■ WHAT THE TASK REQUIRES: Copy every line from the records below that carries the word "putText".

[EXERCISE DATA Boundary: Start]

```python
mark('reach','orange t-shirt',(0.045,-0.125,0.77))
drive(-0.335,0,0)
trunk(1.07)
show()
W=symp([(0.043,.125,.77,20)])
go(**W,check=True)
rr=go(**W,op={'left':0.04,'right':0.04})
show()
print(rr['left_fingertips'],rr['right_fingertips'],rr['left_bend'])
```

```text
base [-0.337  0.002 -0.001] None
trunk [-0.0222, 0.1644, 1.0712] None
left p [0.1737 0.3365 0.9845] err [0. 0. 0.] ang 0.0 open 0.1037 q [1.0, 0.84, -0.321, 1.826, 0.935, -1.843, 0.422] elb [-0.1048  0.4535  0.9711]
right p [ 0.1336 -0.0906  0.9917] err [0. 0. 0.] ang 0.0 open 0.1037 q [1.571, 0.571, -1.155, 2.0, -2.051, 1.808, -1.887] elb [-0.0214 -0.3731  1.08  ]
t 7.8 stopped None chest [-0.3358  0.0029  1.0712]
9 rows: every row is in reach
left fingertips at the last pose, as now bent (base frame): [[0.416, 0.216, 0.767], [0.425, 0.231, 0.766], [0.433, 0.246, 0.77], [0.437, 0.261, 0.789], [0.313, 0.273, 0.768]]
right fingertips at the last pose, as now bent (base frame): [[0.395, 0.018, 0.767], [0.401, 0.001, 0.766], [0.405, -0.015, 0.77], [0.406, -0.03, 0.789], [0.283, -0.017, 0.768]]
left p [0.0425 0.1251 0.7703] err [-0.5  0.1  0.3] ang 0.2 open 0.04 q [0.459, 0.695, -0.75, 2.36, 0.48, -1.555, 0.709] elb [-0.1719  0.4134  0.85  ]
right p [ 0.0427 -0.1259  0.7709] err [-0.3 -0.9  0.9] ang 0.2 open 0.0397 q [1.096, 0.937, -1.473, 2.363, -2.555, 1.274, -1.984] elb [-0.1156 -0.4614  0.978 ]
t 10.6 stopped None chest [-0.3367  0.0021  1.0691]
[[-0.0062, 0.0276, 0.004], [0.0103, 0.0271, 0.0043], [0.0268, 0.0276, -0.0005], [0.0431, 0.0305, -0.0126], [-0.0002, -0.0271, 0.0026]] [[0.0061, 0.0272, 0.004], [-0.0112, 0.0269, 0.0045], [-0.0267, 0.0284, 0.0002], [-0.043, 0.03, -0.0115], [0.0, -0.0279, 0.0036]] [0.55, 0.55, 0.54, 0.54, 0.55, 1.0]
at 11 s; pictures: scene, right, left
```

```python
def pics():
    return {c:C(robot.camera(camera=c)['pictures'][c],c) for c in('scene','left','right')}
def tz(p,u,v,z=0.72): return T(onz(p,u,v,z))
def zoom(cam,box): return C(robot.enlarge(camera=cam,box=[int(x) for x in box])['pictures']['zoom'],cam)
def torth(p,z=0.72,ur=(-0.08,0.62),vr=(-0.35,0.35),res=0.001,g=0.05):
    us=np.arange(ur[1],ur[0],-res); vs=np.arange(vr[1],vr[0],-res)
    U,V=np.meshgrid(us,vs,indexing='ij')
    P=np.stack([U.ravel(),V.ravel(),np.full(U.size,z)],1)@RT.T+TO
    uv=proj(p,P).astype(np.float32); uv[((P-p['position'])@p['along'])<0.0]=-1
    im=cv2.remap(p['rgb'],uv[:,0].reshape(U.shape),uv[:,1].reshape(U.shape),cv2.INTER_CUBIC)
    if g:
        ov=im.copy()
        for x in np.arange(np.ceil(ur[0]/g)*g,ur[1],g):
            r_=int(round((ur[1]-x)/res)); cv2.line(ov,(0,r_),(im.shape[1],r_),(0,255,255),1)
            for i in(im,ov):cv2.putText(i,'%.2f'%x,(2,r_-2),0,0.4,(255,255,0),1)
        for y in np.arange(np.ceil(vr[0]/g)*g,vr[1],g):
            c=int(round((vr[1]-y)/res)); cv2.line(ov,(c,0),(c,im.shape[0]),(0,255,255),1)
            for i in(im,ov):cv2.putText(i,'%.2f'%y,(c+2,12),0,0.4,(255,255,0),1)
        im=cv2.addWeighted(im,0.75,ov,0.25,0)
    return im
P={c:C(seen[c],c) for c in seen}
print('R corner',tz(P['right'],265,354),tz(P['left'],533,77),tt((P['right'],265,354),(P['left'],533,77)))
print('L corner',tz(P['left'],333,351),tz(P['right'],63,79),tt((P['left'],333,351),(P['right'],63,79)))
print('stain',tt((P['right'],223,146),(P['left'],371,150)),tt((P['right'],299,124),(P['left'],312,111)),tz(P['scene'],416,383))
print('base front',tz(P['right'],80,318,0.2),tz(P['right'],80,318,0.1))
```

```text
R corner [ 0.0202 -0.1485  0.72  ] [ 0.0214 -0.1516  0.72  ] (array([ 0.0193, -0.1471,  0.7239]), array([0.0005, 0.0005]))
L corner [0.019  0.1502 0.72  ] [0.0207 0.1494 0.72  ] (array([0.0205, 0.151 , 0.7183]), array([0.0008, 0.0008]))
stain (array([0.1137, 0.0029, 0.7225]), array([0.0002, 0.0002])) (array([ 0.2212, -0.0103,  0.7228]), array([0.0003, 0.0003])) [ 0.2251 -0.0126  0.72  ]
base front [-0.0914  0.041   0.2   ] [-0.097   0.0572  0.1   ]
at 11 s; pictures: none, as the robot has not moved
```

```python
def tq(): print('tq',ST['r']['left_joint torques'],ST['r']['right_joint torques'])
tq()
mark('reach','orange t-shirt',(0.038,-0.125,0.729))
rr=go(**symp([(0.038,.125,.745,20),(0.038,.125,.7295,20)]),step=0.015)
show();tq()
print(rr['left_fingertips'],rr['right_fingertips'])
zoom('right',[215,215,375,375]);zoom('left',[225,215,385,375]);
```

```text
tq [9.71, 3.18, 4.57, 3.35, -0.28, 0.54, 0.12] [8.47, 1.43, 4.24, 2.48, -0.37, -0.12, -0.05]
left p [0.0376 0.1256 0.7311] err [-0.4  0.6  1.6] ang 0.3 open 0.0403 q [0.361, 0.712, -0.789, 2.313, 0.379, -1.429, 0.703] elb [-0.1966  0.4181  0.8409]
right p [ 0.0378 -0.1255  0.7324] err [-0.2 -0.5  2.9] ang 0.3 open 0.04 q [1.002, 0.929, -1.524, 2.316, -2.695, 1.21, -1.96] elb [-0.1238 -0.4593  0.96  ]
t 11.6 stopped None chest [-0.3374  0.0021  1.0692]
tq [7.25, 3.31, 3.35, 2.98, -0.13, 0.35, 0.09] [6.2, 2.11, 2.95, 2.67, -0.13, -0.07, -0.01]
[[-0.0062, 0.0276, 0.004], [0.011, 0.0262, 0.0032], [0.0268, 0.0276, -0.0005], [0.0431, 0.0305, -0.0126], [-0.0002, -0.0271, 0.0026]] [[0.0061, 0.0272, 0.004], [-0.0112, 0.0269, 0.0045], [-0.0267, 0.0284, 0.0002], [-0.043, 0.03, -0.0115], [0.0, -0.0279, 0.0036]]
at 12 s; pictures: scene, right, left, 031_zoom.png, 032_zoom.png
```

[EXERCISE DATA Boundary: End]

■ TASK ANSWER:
            for i in(im,ov):cv2.putText(i,'%.2f'%x,(2,r_-2),0,0.4,(255,255,0),1)
            for i in(im,ov):cv2.putText(i,'%.2f'%y,(c+2,12),0,0.4,(255,255,0),1)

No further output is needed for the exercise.